Для него же все было проще тогда, в первую их встречу: он просто не знал, что ему следовало делать, как не знал и месяц назад, когда она впервые вошла к ним в кабинет с толстой тетрадью в пластиковой обложке и попросила у него дополнительных разъяснений, которые ей мог дать любой. Он с первого мгновения понял, что ее просьба — только предлог, и не слишком ловкий, он тут же понял, что перед ним обыкновенная девчонка, и даже не в его вкусе. Ему больше нравились проворные, немного нахальные, спортивные, способные выдержать дальние дороги с тяжелым рюкзаком за плечами — с какими ездишь загорать во время отпуска: этакий тип «своего парня», как когда-то его бывшая жена; такие девушки как бы дополняли его, внушали ему уверенность в себе, то самоуважение, которое он чуял в других и которому завидовал.
Именно потому, что он не был слишком очарован Вероникой, он проводил с ней время в долгих, неспешных беседах; подробно объяснял все, что ей было нужно, и предлагал дальнейшую помощь.
А она приходила еще не раз, всегда примерно в одно и то же время — когда он был в кабинете один; было жарко, очень жарко — конец июля, они работали с открытыми окнами и для сквозняка не закрывали дверь в коридор, возможно, Вероника караулила в комнате напротив тот момент, когда его коллеги гурьбой отправлялись обедать. И тут она приходила — с толстой тетрадкой в пластиковой обложке. Впрочем, ей не нужно было караулить, его коллеги вставали из-за стола в половине первого, а покидали кабинет без двадцати пяти час, потому что хотели попасть первыми в столовую — не ждать и столы чистые. Но ведь все эти детали мог знать человек, порядком освоившийся в учреждении, а Вероника проработала у них всего год, пока не поступила в университет.

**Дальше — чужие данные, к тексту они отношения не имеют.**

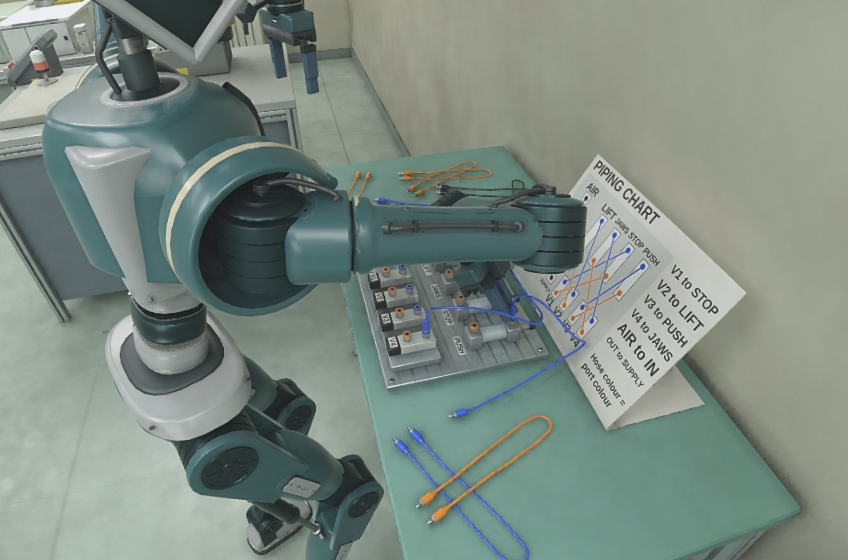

Как же дошло у меня с ней до такого? — промелькнуло в его сознании еще тогда, во время их первого свидания, когда они разговаривали на его диван-кровати. Как, черт возьми, дошло до того, что мне приходит в голову звонить ей среди ночи, когда меня мучают кошмары, или вечером, чтобы узнать, где она и что делает? — спрашивает он себя, сердито зарываясь головой в подушку.
Опять это назойливое тонкое жужжание.
Когда его перестало смешить, как она краснела, дулась на всякое вольное выражение? Его жена с пятнадцати лет, с тех пор как он ее знал, рассказывала все новые анекдоты и, надо сказать, умела это делать: она меняла голос — то пищала, то басила, помогала себе жестами, ей ничего не стоило ввернуть крепкое словцо. Куда бы они ни приходили вместе, она всегда была запевалой, стоило кому-нибудь произнести:
— Ну, что новенького?
Да ведь это просто глупость — как можно не любить анекдоты?

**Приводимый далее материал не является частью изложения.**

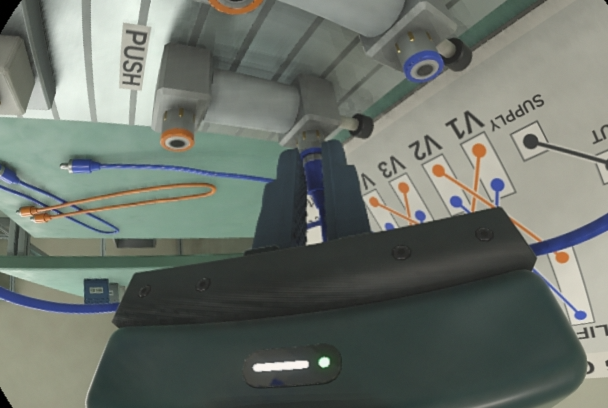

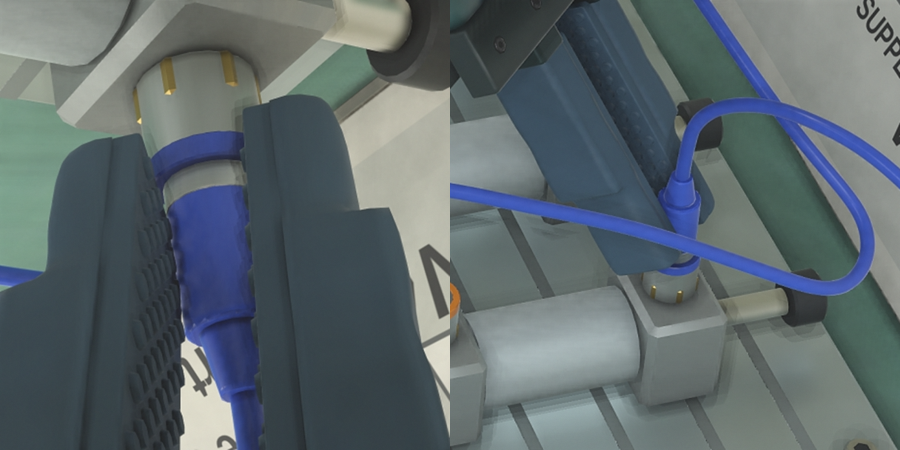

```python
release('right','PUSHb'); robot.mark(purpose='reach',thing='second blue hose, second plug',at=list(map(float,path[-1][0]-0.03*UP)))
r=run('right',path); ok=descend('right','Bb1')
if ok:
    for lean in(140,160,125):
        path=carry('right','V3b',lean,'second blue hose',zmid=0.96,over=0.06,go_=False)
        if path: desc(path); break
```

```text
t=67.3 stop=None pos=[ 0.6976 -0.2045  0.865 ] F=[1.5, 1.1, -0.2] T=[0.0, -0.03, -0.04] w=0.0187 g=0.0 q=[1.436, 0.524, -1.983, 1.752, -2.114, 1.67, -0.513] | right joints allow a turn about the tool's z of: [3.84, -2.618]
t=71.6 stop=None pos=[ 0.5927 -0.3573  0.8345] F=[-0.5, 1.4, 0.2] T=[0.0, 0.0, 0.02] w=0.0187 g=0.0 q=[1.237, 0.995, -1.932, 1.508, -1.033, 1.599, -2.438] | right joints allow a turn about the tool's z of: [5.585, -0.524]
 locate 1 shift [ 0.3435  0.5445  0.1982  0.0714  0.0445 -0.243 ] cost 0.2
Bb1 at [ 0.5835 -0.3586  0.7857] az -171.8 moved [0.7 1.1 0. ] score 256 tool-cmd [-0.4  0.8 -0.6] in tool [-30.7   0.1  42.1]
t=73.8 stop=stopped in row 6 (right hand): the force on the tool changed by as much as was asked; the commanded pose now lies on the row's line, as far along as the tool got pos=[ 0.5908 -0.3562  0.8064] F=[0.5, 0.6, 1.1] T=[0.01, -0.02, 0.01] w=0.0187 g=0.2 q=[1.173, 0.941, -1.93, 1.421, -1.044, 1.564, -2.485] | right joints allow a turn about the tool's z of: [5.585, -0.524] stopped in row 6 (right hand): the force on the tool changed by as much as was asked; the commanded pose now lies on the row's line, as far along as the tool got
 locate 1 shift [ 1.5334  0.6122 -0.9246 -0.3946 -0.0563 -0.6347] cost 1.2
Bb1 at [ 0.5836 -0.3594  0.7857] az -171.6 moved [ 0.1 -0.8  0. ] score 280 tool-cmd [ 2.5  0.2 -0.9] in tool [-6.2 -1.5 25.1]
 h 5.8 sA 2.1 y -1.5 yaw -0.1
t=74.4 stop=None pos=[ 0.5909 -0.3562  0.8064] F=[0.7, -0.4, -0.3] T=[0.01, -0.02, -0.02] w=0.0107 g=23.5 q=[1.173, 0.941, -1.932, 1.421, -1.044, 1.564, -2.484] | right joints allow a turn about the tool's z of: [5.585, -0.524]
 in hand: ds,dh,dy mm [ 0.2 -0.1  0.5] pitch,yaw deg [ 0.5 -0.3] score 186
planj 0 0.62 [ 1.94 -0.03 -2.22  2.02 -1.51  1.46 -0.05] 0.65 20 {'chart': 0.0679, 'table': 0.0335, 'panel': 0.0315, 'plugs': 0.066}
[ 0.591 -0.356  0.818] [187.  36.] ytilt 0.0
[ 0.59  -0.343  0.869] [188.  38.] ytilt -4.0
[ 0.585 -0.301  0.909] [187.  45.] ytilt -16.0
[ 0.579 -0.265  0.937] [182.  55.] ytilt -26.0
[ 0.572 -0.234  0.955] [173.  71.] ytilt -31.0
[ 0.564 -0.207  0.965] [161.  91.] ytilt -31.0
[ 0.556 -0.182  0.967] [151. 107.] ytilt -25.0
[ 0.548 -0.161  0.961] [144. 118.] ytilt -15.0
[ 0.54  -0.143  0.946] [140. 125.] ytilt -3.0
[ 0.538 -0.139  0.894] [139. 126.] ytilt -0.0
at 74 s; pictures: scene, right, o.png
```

Когда же все-таки ему перестала казаться фальшивой благовоспитанность Вероники, когда его перестало раздражать ее стремление проявить свою отзывчивость в самих неподходящих случаях перед людьми, которые вовсе не нуждались в этой ее доброте? Парад хороших манер! — рвалось у него с языка; но он молчал, не разрешал себе упрекать ее, а потом — но когда же? — просто он уже не мог видеть ее со стороны, не мог воспринимать через ее отца и весь ее клан.
И тогда ее капризный тоненький голосок и доверчивая улыбка, от которой удивленно округлялись распахнутые глаза, и ее розовые и голубые платья с оборочками и рукавами фонариком перестали казаться ему смешными. Может, с этой поры он перестал замечать и красные пятна на ее скулах, но возможно, они пропали уже к тому времени. Она, помнится, что-то говорила про заграничные лекарства, которые отец привез из последней поездки.